Man–what I wouldn’t do for a whole one thousand dollars!  I think I’ll go get myself pregnant tonight!  Being pregnant for 9 months, dealing with the homicidal hunger, exhaustion, and nausea of early pregnancy, then the swelling, heartburn, and exhaustion of later pregnancy (not to mention the risks of gestational diabetes, months of bed rest, high blood pressure, or other much more dangerous conditions) is soooo much easier than teaching a summer class or reviewing a couple of book manuscripts.  Because I really am a completely brainless idiot who will do anything for money, and there’s absolutely no larger social or political context for my pregnancy that needs to be considered.

Did you notice that they didn’t invite any pro-choice people or XX chromosome types to this “debate?”  I wonder why!  Insulting “debates” like this one completely miss the point that pregnancy is work, and debating which trivial sum to offer women is hardly a recgonition of that fact.  How about if we assume that people in this country are free either to accept a job, or not, and are free at any point to walk away if they don’t like the terms and conditions?  This is why I’ve always thought that pro-choicers made a huge mistake in not basing their constitutional arguments on the 13th Amendment to the U.S. Constitution.

14 Comments »

14 Responses to “It’s so easy to find common ground in the “debate” over forced pregnancy when you’re a man!”

  1. Barb on 01 Jul 2009 at 8:54 am #

    Not to mention that these debates completely ignore what happens *after* the child is born!

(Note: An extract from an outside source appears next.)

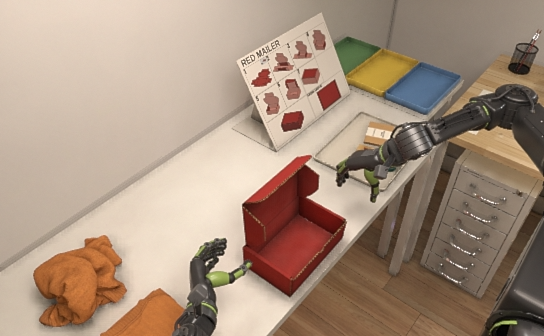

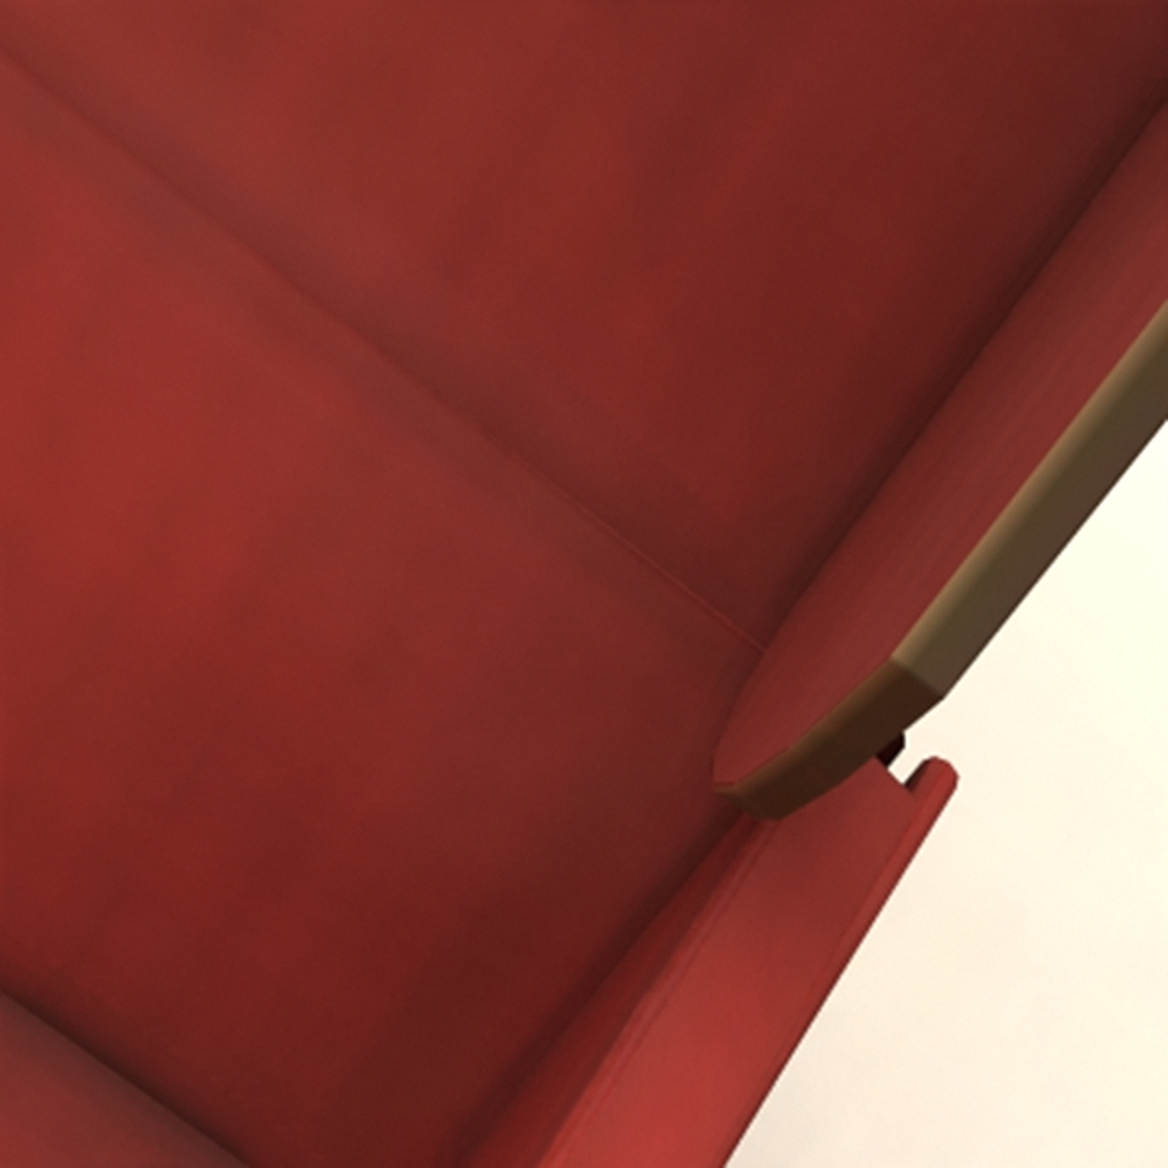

Who is going to raise it, and are they going to subsidize that? We seem to have eliminated adoption as a choice, and if I hear one more idiot claim that if a girl is old enough to get pregnant, she’s old enough to take the consequences and raise the kid, I’ll scream! Why don’t we just take all this money these guys are throwing around and use it to teach sex ed? Oh, wait – I remember: that’s what makes kids want sex in the first place, right? ARRGH!

  2. Jen S. on 01 Jul 2009 at 9:31 am #

    When Jon Stewart had Mike Huckabee on a week or so ago to talk about abortion (after an earlier conversation between them about gay marriage), Stewart had a great line about how he and Huckabee — two white straight men — kept getting together to talk about things — gay marriage, abortion — that they would never experience. It didn’t phase Huckabee from his insistence that he knew what was best for women, though.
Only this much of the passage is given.